Some (though not all) atheists seem to be under the impression that the Euthryphro dilemma is a slam-dunk for atheism.* God commands murder, after all, and murder's bad, so God must be bad. This must mean that Christians are wrong about God's nature, so they're probably wrong about God existing period; after all, they've clearly never given the issue any thought. (How easy it must be to be an atheist, to be satisfied with such superficial thinking).

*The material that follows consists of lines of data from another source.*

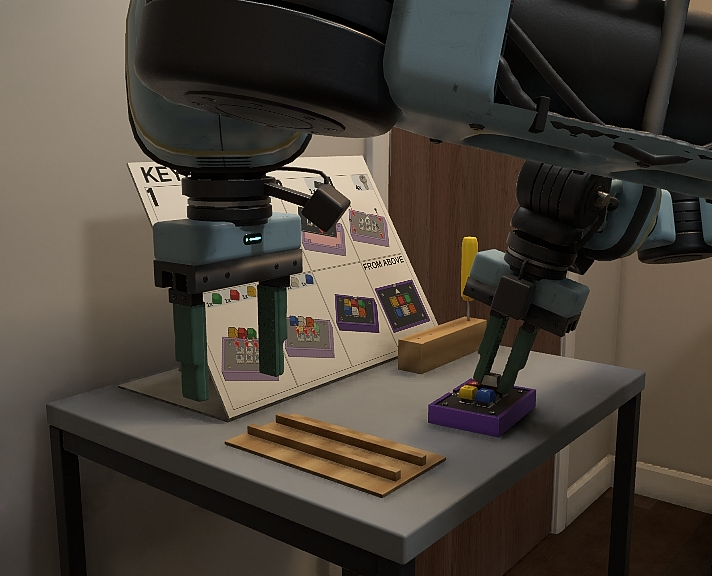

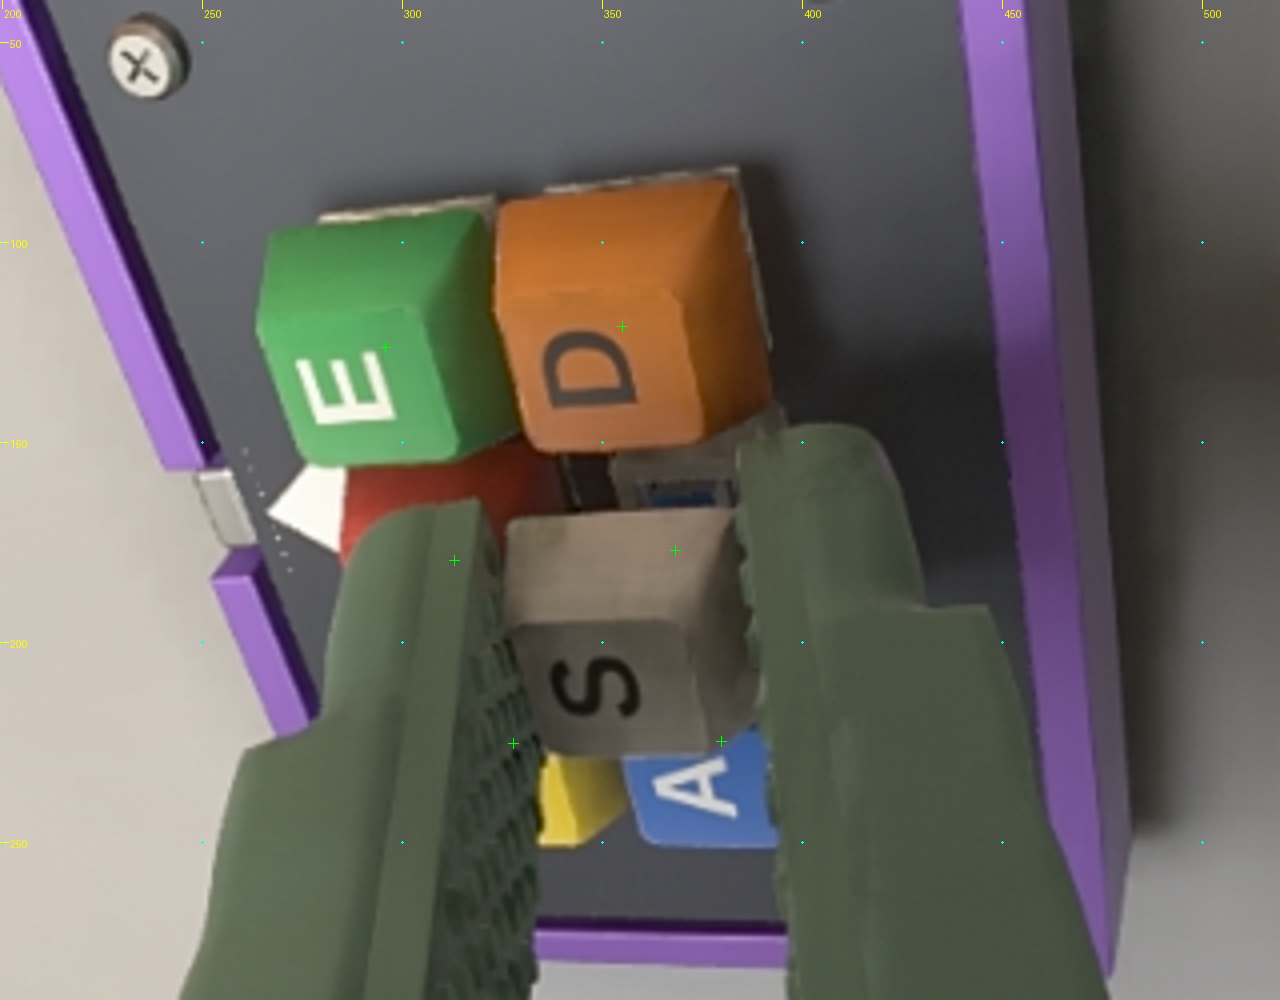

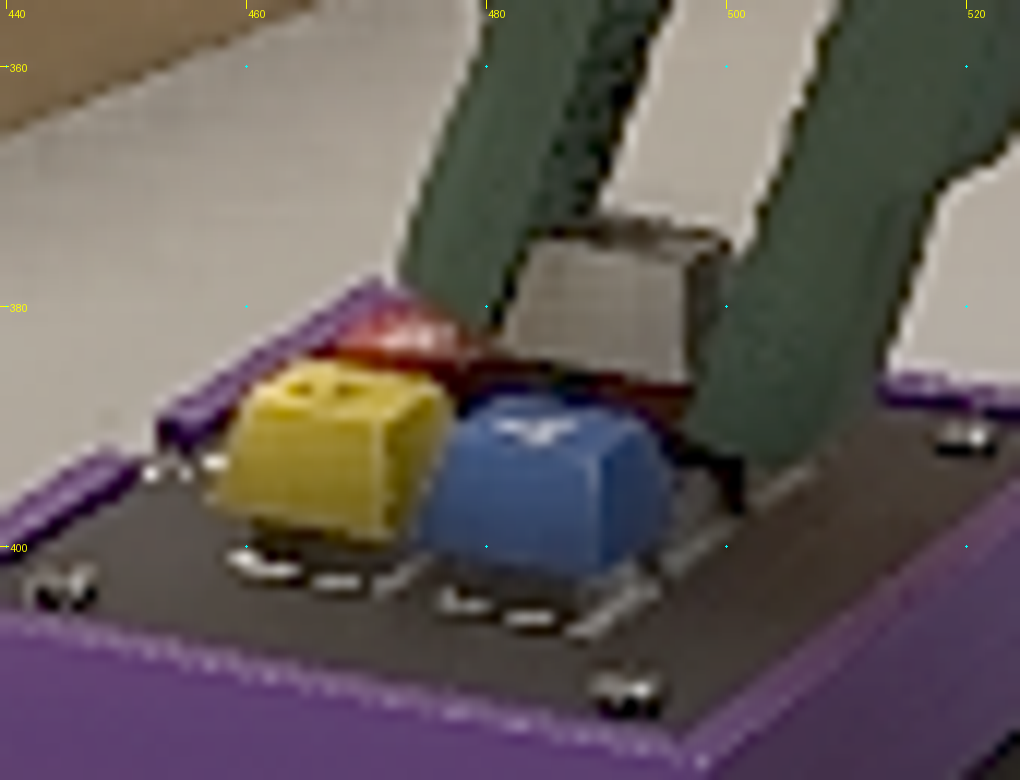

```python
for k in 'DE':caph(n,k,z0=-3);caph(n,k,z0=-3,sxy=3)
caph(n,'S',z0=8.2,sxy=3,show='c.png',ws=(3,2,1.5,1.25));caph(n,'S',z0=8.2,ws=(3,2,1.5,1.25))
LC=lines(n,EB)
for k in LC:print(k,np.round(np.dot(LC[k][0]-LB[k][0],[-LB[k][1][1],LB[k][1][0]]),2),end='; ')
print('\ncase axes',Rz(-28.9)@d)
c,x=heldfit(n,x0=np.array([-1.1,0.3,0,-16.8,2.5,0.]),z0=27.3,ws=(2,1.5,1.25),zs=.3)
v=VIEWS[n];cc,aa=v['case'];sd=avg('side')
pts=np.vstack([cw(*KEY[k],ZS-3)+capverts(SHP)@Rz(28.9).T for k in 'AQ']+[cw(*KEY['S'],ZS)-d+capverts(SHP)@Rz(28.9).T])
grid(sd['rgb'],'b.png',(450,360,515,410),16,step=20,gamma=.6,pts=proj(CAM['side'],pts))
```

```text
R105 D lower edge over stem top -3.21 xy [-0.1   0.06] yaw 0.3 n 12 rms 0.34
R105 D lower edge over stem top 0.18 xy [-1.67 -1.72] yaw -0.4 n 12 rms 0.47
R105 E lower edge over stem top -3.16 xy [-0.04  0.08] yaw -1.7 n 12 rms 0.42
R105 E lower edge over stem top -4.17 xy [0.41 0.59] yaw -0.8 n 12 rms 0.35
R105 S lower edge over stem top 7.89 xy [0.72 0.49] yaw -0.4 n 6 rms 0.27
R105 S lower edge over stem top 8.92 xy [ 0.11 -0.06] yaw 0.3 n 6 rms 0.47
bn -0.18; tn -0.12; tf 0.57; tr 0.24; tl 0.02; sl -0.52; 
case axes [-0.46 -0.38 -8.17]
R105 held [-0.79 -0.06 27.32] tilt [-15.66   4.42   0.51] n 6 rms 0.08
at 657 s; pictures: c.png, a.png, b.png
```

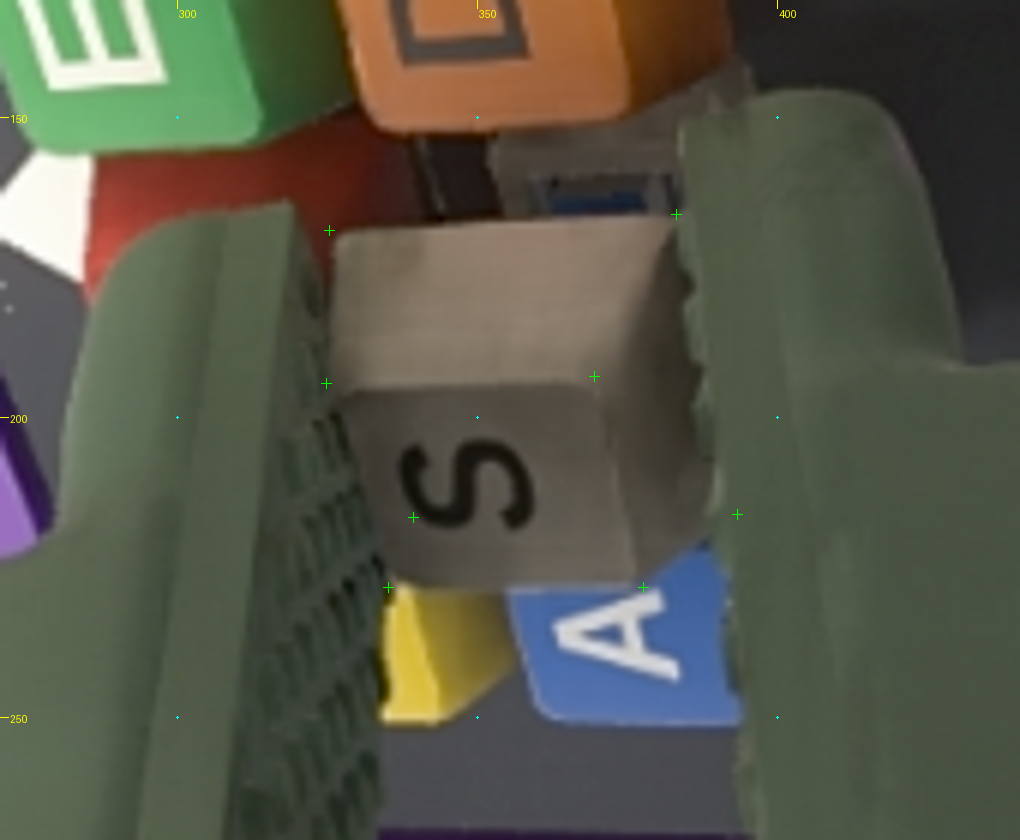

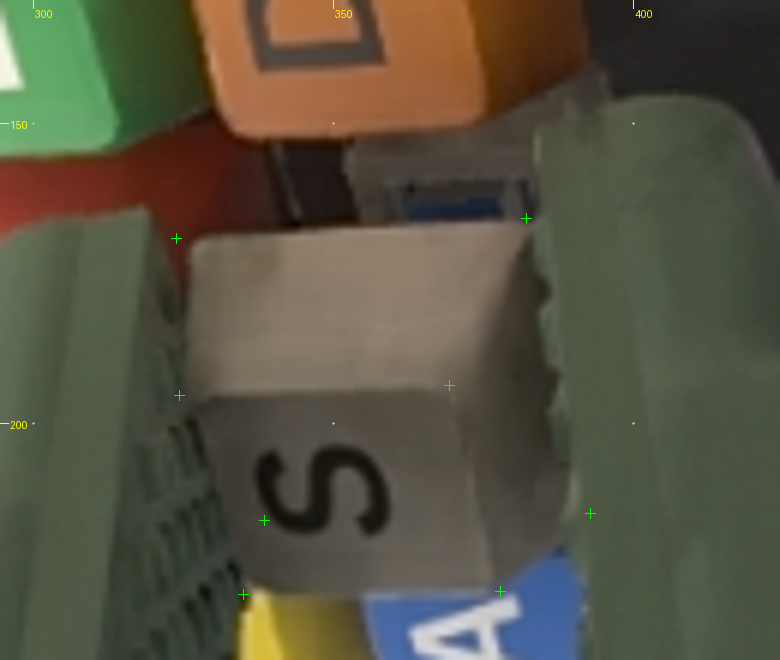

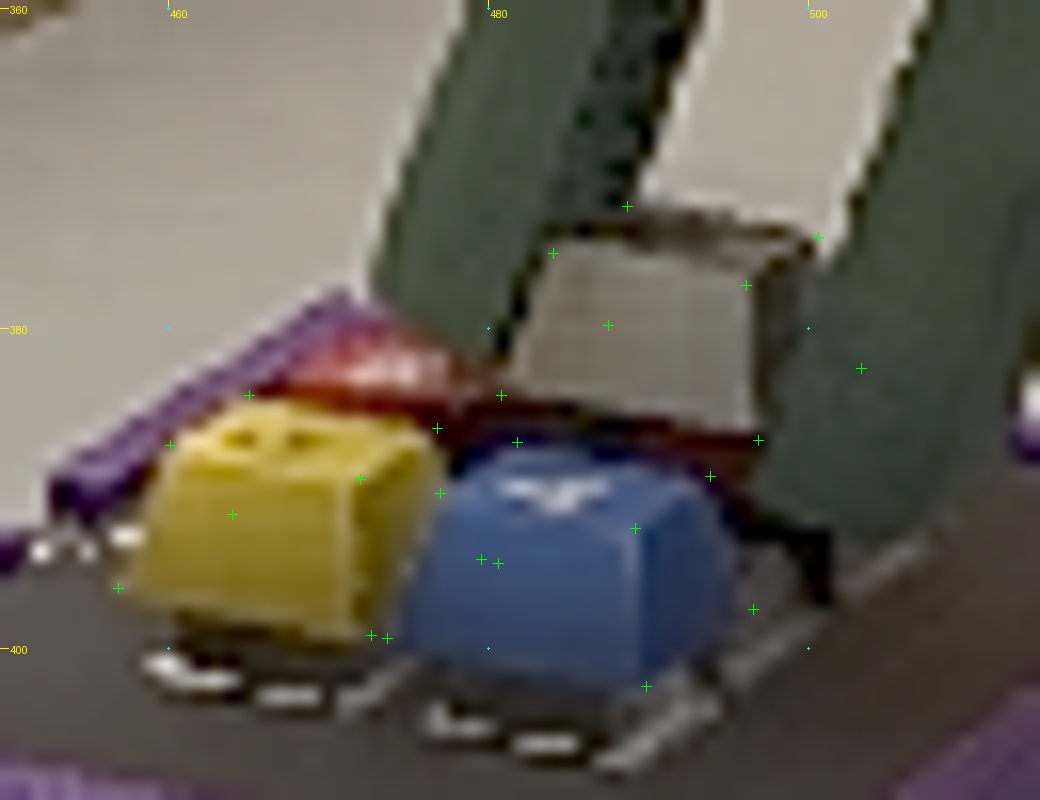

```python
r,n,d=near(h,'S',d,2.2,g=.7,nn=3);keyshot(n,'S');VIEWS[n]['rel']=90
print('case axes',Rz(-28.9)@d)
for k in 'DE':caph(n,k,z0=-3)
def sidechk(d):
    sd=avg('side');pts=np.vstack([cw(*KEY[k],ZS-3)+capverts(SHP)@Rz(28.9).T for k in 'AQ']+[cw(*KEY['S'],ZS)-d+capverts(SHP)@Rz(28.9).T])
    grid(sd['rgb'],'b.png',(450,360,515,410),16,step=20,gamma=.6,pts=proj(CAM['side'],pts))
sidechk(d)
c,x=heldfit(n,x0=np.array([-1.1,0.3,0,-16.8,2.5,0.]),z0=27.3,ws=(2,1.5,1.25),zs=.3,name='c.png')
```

As I wrote once before, the error here is in the assumption that morality is something distinct from God -- something, in fact, superordinate to God, so that God is subject to it, as well. But if there is something greater than God, than God has some unrealized potentiality: thus he is not perfect, thus not unqualified being, thus not God. Goodness, whatever it is, must not merely be present in God in the sense that it is present in us humans, as one aspect among many; it must actually be God, and God it, or else God is not God. Likewise, God's divine simplicity means there is no real distinction between the fact of goodness and the moral injunction to obey it: the two are fused. Good is its own authority, in Him.
In other words, the error is something like the error atheists in make in presuming the natural world to be all there is with respect to epistemology. In this case, they presume that the natural law is all there is with respect to ethics. As I wrote before,
. . . is natural law absolute? Perhaps in a world without God, it would be: there would be nothing beyond nature, so of course natural law would be inviolate. Which rather makes the atheists' objection circular: God doesn't exist because He commands immoral things, and those things must be immoral because God doesn't exist.
But natural law is "natural" precisely because it arises from nature; and nature is necessarily subordinate to God, since He created it and is all that sustains it in being. Thus, even the highest of natural goods is subordinate to the lowest of supernatural goods.
(Actually, they don't assume this, as they don't even believe in natural law. They assume Christians believe this.That they don't doesn't seem to bother them).
God, I said recently, is thought to be all-good not for evidential reasons but for logically necessary ones: because goodness in a theological sense is convertible with being and God is pure being, thus pure goodness (for a fuller treatment of this, see Dr. Feser's take on the "dilemma"). So whatever God commands is necessarily good, in that He is incapable of evil. It doesn't follow from this that a thing is good because God commands it (it follows from this that there are some things God, being all-good, simply cannot do)**, but rather that anything which God commands must be good. If natural law appears to contradict some divine command, it is only because the natural law is an expression of the divine will in an imperfect context. Thus the general expression of divine will in natural law must always give way to its more specific expression as revealed directly by God Himself.
So what are we to make of the situation, then? If moral goods relate to natural law and natural law arises from human nature, it follows that God is not subject to them. So there is no sense in accusing God of violating them; it is simply meaningless jabber, akin to calling me, an American, a criminal because the content of my blogging sometimes runs afoul of Swedish hate crime laws. So what if God commands you to kill someone? Then you would have a case of divine law conflicting with natural law, and as natural law always gives way, you'd be obligated to carry out the act. (Really, would your refusal affect some significant change? He could easily wipe out all creation simply by willing it; what difference does it make if, in some particular case, He deigns to act through a subordinate instead of directly?)
The problem, ultimately, is very like the "problem of evil," which is to say facially weak: if God is thought to be good as a matter of metaphysical necessity than there is simply no use pointing to some datum that appears to contradict it, because the contradiction cannot go beyond appearances unless it can be determined that there is no possible good which some commandment serves. It is therefore not necessary to pinpoint exactly what good a given divine commandment serves (although this is very often possible, as in the case, for instance, of God's command to the Israelites to wipe out the Canaanites). It is, rather, sufficient to point out that there is at least one conceivable good which that command would serve.
*Actually, when I talk about the "Euthyphro dilemma," I'm talking about the pop-culture misapprehension of it as understood by most atheists, who tend to be ignorant of philosophy. As James Chastek points out, what is actually discussed in Euthyphro is not whether God/the gods are good, but how best to define piety.
**Since God's nature is existence itself, it follows that the justice of His actions are bounded only by the demands of reality itself. For instance, since God cannot create anything such that He is not its creator, it follows that everything which exists owes Him gratitude, obedience, and love, and that He moreover cannot except anything from this because there is no way He could have created anything otherwise. So God cannot command a person, for instance, to hate Him. Likewise, I believe it is reasonable (though I don't know if anyone else has reached this conclusion) to say that He could not utterly destroy being, by which I mean not merely cause death of the body but utterly remove a thing from existence: this would be evil in its purest form, the affectation of total nonbeing, and thus something of which God would simply be incapable. Hence, the disposition of souls who reject God's invitation to communion is not destruction (as the annihilationists hope) but exile (i.e., to Hell).